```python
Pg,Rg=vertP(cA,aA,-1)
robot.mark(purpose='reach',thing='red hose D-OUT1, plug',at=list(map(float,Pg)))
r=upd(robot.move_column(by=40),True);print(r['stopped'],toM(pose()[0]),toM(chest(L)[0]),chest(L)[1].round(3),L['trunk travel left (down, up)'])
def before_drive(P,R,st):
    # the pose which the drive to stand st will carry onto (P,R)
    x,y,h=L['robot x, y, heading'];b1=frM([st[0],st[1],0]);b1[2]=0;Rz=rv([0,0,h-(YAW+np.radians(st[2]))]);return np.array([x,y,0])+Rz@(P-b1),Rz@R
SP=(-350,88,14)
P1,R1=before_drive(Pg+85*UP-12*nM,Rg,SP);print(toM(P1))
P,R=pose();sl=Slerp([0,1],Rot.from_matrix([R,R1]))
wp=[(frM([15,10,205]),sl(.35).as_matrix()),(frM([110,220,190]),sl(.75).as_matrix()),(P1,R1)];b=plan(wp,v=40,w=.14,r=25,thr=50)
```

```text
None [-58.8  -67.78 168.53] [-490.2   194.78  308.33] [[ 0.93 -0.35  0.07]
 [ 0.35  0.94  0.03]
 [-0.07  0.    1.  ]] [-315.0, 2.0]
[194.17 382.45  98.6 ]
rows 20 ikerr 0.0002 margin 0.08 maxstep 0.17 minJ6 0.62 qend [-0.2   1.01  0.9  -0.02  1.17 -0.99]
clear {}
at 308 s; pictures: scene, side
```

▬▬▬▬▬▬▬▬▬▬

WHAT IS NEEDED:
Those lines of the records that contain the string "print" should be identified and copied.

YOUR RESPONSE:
r=upd(robot.move_column(by=40),True);print(r['stopped'],toM(pose()[0]),toM(chest(L)[0]),chest(L)[1].round(3),L['trunk travel left (down, up)'])
P1,R1=before_drive(Pg+85*UP-12*nM,Rg,SP);print(toM(P1))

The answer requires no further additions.